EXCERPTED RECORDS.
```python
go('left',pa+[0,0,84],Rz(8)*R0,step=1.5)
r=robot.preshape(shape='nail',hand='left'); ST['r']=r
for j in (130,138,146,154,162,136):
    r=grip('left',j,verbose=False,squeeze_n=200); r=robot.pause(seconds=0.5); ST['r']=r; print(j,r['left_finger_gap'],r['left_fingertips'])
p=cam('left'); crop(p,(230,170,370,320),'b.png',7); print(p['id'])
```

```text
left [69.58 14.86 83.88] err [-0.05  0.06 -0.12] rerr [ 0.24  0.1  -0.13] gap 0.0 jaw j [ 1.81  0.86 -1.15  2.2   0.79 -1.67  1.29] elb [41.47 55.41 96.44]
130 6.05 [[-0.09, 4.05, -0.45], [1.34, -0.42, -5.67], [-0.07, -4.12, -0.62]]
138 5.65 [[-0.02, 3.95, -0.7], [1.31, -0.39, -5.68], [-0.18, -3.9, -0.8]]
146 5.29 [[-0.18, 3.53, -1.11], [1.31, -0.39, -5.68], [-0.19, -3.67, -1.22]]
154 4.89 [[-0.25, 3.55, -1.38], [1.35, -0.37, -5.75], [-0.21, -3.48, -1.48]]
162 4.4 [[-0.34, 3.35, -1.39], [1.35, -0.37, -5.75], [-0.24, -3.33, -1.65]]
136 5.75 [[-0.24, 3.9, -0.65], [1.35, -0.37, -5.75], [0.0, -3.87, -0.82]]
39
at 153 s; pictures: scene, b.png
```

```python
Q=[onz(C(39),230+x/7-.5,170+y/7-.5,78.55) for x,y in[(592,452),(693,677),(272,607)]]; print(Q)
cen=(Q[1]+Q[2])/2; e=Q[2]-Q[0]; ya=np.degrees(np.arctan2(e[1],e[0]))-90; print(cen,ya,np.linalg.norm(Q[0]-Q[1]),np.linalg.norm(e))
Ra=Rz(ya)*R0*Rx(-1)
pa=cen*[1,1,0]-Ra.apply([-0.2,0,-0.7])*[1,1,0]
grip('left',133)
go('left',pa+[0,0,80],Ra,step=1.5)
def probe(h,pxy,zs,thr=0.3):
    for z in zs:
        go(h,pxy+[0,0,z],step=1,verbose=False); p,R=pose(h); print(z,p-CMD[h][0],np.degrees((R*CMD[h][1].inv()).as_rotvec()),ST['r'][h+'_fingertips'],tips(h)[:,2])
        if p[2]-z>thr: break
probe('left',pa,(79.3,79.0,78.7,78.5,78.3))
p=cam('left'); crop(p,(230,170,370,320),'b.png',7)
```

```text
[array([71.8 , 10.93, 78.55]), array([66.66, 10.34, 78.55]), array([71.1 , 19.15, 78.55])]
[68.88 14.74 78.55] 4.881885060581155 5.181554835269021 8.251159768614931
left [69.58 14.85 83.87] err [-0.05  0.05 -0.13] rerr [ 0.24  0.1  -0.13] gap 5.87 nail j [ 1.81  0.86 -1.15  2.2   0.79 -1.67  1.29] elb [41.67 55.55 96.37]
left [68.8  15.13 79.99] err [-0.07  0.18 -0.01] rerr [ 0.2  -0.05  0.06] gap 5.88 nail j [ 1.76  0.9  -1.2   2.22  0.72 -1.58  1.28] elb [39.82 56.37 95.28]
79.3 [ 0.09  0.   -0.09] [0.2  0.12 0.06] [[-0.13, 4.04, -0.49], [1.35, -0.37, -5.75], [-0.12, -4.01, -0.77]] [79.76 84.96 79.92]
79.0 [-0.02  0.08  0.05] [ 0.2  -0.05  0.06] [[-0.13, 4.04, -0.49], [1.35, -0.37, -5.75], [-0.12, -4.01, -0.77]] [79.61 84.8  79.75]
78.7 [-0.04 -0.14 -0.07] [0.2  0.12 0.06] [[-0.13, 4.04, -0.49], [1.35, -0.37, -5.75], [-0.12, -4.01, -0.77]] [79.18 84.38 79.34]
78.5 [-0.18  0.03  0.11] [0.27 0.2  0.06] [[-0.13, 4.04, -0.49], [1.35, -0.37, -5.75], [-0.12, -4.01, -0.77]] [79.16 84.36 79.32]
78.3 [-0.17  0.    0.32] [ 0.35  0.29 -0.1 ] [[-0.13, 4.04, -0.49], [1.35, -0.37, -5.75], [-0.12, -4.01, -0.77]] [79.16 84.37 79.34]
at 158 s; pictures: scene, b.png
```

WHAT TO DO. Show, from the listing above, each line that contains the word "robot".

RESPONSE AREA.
r=robot.preshape(shape='nail',hand='left'); ST['r']=r
    r=grip('left',j,verbose=False,squeeze_n=200); r=robot.pause(seconds=0.5); ST['r']=r; print(j,r['left_finger_gap'],r['left_fingertips'])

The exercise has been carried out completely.